In Objective-C, we can declare a function like this:

- (void)getRect:(CGRect *)aRectRef bRect:(CGRect *)bRectRef
{
    if (aRectRef) *aRectRef = CGRectZero
    if (bRectRef) *bRectRef = CGRectZero
}

and pass NULL to the function:

CGRect rect;
[self getRect:NULL bRect:rect]

There isn't NULL in Swift. I can't use nil as inout param directly either:

func getRect(aRect aRectRef: inout CGRect?, bRect bRectRef: inout CGRect?) -> Void {
    ...
}
self.getRect(&nil, bRect: rect) // <- ERROR

I must define a variable with nil value and pass it to the function, even though I don't need the variable totally.

How to pass nil to the function?

UPDATE:

null / nil in swift language just explained nil in Swift.

Swift optional inout parameters and nil explained how to define a variable with nil value and pass it as inout parameter.

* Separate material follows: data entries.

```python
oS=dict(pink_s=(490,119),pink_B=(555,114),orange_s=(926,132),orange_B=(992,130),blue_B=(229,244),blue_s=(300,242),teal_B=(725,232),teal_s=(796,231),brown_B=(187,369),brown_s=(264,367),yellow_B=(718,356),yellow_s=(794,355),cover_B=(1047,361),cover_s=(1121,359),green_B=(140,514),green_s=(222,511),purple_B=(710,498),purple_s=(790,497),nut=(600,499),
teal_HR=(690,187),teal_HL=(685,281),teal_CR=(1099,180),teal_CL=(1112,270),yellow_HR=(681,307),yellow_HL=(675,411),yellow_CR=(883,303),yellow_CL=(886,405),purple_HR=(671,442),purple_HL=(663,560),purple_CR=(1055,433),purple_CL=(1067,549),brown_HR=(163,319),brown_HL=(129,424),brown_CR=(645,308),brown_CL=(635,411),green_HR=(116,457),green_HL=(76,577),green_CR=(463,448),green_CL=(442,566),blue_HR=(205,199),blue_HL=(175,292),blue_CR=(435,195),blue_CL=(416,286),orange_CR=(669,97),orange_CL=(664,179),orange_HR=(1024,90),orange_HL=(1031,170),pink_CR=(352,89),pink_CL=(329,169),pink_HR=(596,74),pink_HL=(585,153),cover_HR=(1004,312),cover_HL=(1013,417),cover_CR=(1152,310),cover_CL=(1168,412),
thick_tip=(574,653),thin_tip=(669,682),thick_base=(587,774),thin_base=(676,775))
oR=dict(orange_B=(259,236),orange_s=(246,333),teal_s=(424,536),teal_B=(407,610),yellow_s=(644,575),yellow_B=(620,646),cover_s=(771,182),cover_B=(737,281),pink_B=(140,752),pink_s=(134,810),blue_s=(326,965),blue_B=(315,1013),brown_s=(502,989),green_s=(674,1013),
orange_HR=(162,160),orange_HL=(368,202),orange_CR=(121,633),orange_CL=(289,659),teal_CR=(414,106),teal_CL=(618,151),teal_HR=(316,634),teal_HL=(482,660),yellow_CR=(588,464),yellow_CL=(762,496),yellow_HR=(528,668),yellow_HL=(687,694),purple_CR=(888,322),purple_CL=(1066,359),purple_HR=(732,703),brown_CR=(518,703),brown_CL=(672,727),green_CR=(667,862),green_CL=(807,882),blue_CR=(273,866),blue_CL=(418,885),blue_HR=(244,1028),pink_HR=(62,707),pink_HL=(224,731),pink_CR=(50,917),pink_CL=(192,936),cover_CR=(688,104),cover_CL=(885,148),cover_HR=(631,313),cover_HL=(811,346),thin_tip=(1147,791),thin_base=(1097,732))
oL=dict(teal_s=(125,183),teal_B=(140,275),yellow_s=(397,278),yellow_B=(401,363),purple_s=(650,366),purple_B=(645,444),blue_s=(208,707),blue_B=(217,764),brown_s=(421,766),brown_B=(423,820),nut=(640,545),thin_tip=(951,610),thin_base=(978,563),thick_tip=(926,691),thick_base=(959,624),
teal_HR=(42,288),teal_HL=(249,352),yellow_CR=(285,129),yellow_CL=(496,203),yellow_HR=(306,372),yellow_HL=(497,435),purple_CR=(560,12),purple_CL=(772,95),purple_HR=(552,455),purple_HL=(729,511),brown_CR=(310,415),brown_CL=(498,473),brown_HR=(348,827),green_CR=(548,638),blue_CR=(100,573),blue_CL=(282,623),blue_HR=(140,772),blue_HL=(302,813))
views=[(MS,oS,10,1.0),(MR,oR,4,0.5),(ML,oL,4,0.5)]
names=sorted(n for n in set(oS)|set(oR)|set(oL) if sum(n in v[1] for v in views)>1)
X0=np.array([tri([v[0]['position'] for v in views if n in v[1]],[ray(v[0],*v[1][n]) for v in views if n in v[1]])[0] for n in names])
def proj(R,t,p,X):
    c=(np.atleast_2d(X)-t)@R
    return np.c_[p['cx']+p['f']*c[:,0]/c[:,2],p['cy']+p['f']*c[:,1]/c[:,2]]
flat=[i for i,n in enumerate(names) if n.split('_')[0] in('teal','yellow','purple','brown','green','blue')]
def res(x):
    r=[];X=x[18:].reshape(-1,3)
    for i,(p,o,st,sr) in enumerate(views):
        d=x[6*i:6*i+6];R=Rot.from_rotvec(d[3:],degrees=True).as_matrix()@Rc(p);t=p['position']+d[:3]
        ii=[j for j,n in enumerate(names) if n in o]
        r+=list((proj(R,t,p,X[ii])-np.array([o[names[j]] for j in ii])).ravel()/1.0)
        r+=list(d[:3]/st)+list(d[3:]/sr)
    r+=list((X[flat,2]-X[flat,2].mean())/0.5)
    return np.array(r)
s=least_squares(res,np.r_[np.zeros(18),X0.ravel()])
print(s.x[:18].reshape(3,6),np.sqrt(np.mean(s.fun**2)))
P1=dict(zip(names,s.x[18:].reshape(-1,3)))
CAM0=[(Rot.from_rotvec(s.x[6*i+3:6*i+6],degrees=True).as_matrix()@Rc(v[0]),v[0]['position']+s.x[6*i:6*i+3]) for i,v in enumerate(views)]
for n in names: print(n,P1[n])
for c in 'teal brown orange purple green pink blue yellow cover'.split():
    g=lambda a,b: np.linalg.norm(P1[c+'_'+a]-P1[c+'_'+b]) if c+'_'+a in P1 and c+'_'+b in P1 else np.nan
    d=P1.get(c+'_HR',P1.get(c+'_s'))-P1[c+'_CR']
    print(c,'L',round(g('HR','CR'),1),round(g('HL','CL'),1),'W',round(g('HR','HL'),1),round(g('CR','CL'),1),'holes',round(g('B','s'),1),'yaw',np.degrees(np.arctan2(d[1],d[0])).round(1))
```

I want to know there is a way to pass nil directly like &nil to function or not.

like image 699
Vayn Avatar asked Mar 09 '26 00:03

Vayn


1 Answers

Your Objective-C method has nullable pointers as parameters, in Swift 3 that would be an optional UnsafeMutablePointer:

func getRect(aRectRef: UnsafeMutablePointer<CGRect>?, bRectRef: UnsafeMutablePointer<CGRect>?) {
    if let aRectPtr = aRectRef {
        aRectPtr.pointee = CGRect(x: 1, y: 2, width: 3, height: 4)
    }
    if let bRectPtr = bRectRef {
        bRectPtr.pointee = CGRect(x: 5, y: 6, width: 7, height: 8)
    }
}

var rect = CGRect.zero
getRect(aRectRef: &rect, bRectRef: nil)
print(rect) // (1.0, 2.0, 3.0, 4.0)

So you can pass nil as an argument. What you can not do (in contrast to Objective-C) is to pass the address of an uninitialized variable, rect must be initialized here.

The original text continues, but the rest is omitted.